Variables	All (N = 179)	Before matching			After matching
		Uniportal (N = 122)	Multiportal (N = 57)	p Value	Uniportal (N = 56)	Multiportal (N = 56)	p Value
Age (years)a	59.3 ± 3.3	60.6 ± 12.7	56.7 ± 14.4	0.067	56.4 ± 14.1	56.5 ± 14.5	0.974
Male gendera	83 (46.4)	57 (46.7)	26 (45.6)	>0.999	24 (42.9)	25 (44.6)	>0.999
Surgical indication				0.081			0.249
Primary lung cancer	112 (62.5)	83 (74.1)	29 (50.9)		36 (64.3)	28 (50.0)
Metastasis	13 (7.3)	7 (5.7)	6 (10.5)		6 (10.7)	6 (10.7)
Benign disease	54 (30.2)	32 (26.2)	22 (38.6)		14 (25.0)	22 (39.3)
Pulmonary function
FEV1 (L)	2.30 ± 0.71	2.38 ± 0.74	0.309		2.37 ± 0.84	2.38 ± 0.75	0.947
FEV1%a	97.0 ± 16.3	96.8 ± 16.7	0.812		94.5 ± 17.7	97.6 ± 15.7	0.315
CCIa				0.962			0.763
0	82 (45.8)	56 (45.9)	26 (45.5)		25 (44.6)	26 (46.4)
1–2	63 (35.2)	42 (34.4)	21 (36.8)		18 (32.1)	21 (37.5)
3–4	22 (12.3)	16 (13.1)	6 (10.5)		6 (10.8)	5 (8.9)
≥5	12 (6.7)	8 (6.6)	4 (7.0)		7 (12.5)	4 (7.2)
BMIa	23.9 ± 3.5	23.7 ± 3.4	24.3 ± 3.5	0.237	24.0 ± 2.8	24.1 ± 3.0	0.893

aVariables used for estimating propensity score.

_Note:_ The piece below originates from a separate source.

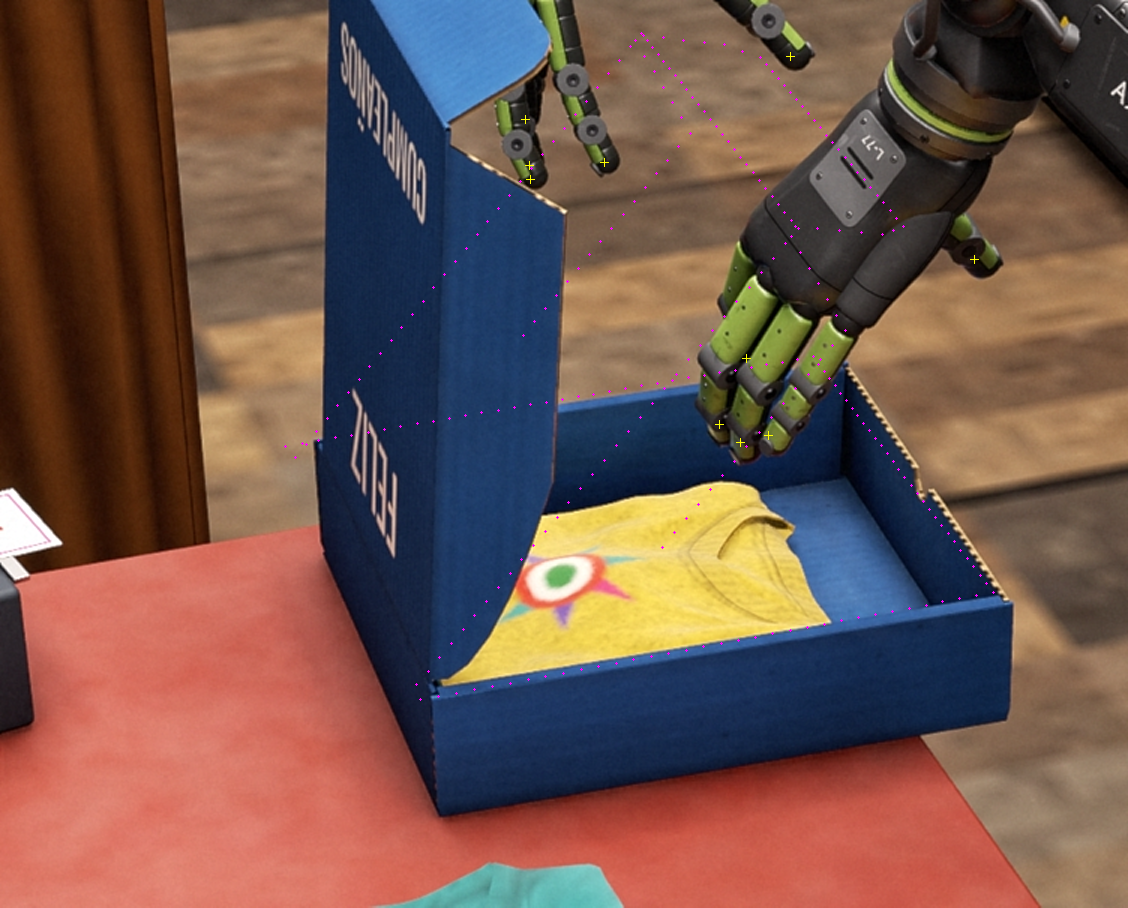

BMI: body mass index; CCI: Charlson comorbidity index; FEV1: forced expiratory volume in 1 second; VATS: video-assisted thoracoscopic surgery

Table 2

The location of resected complex segments

	Uniportal		Multiportal
	Right	Left	Right	Left
RUL/LUL
RS1/LS1+2a+b	23	9	11	1
RS1a	2
RS2/LS1+2c	18	3	21	2
S3	2	1	3	1
RS1+S2/LS1+2	6	11	2	3
S1+S2a	3
LS1+2a+b +S3		1
RS1a+S2			2
RS1a+S2a	5
RS2+S3a	1
RS2b	1
RS2b+S3a	2
LS1+2c +S4+S5		1
S3+S4+S5			1
LS1+2+S3+S6		1
RML
S4	2		1
S5	1		1
RLL/LLL
S6+S9+S10			1
S6a+b	2
S6c		1
RS8	1
S9	2
S10	3			1
RS7+S8 or LS7+8	5	2	1	1
RS8b			1
LS7+8a				1
LS7+8+S9		1
LS7+8a+S9+S10		1
RS8+S9	3
S9+S10	5	3	1	1
Total	87	35	46	11

LLL: left lower lobe; LS: left lung segment; LUL: left upper lobe; RLL, right lower lobe; RML: right middle lobe; RS: right-lung segment; RUL: right upper lobe; S: segment

Table 3

Perioperative outcome of uniportal and multiportal VATS complicated segmentectomy

Variables	All (N = 179)	Uniportal (N = 122)	Multiportal (N = 57)	p Value	Uniportal (N = 56)	Multiportal (N = 56)	p Value
Operation time (min)	180 ± 68.2	173 ± 53	195 ± 50	0.004*	175 ± 52	192 ± 46	0.057
Estimated blood loss (mL)	66 ± 101	61 ± 98	79 ± 109	0.204	71 ± 122	77 ± 109	0.373
Histologya				0.998
Adenocarcinoma	104 (92.8)	77 (92.8)	27 (93.1)
SqCC	4 (3.6)	3 (3.6)	1 (3.4)
Others	4 (3.6)	3 (3.6)	1 (3.4)
Pathologic stagea				0.716
0	22 (19.6)	18 (21.7)	4 (13.8)
IA	77 (68.8)	55 (66.3)	22 (75.9)
IB	10 (8.9)	7 (8.4)	3 (10.3)
IIIA	2 (1.8)	2 (2.4)	0
yIA	1 (0.9)	1 (1.2)	0
Tumor size (cm)a		1.36 ± 0.8	1.8 ± 1.5	0.033*
Numbers of dissected LNa
N2		14.8 ± 9.7	13.6 ± 8.8	0.734
N1		6.2 ± 5.1	7.0 ± 5.7	0.522
Intraoperative complication	6 (3.4)	5 (4.1)	1 (1.8)	0.666	4 (7.1)	1 (1.8)	0.364
Conversion	1 (0.9)	1 (0.8)	0	>0.999	0	0	–
Postoperative complication	11 (9.8)	5 (4.1)	6 (10.5)	0.095	2 (3.6)	6 (10.7)	0.271
Pleural drainage (day)	2.9 ± 2.1	2.5 ± 2.0	3.5 ± 2.2	<0.001*	2.5 ± 1.9	3.6 ± 2.2	<0.001*
Postoperative stay (day)	4.5 ± 3.5	4.2 ± 3.8	5.3 ± 2.6	<0.001*	4.5 ± 5.2	5.2 ± 2.6	0.001*

aOnly primary lung cancer cases were analyzed.

*Significant difference.

LN: lymph node; SqCC: squamous cell carcinoma; VATS:video-assisted thoracoscopic surgery.